Posted on: October 16, 2023

Burrito
Verified ownerGames: 1491 Reviews: 47
Frictional takes on Survival Horror
The 'Amnesia' series taught us to expect cycles of rising tension, punctuated by periods of either relief or a monster showing up to wreck our day. 'Dark Descent' and 'Rebirth' avoided just being excellent walking simulators by virtue of some lite strategy surrounding light control. In 'The Bunker', I got murdered, from full health, in a calm moment, when I stood next to a hole The Hunter happened to check. It happened shortly after that again, in a different place, because I wasn't checking my six often enough... again in a moment I thought was safe. In total I died forty-some times in my playthrough, and each one was a combination of my own fault and The Hunter's excellent, not-giving-any-chances predatory skills. If the other games have tension meters that look like capacitor discharge graphs, all escalating buildup and release, 'The Bunker' is a flatline running near the top of the chart.

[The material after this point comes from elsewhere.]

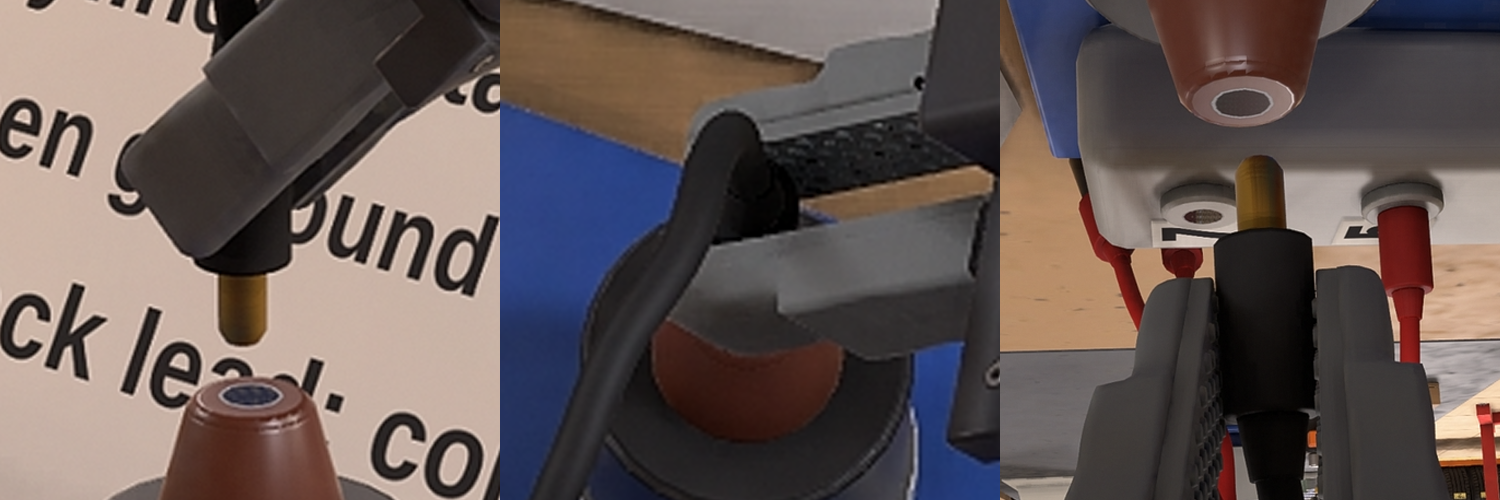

There's one place the player can feel relatively safe, with the tools they need to plan out what to do next and what resources to commit to the next leg of their almost entirely self-directed mission, but the player may spend 5% of their time there. As soon as they unlock the door, before they even step out of the 'safe' room, all bets are off. The bunker itself is heavily Jaquayed with some lite tool-based Metrovania area locks. It's not an A-to-B-to-C affair, there are navigational options. You get to learn your procedurally generated purgatory well enough to sprint it in the dark. And sometimes you will. Heavily recommended. It takes what worked already and tweaks it into a familiar yet new set of scares. Doesn't render The Dark Descent obsolete... but The Dark Descent couldn't replace this one, either.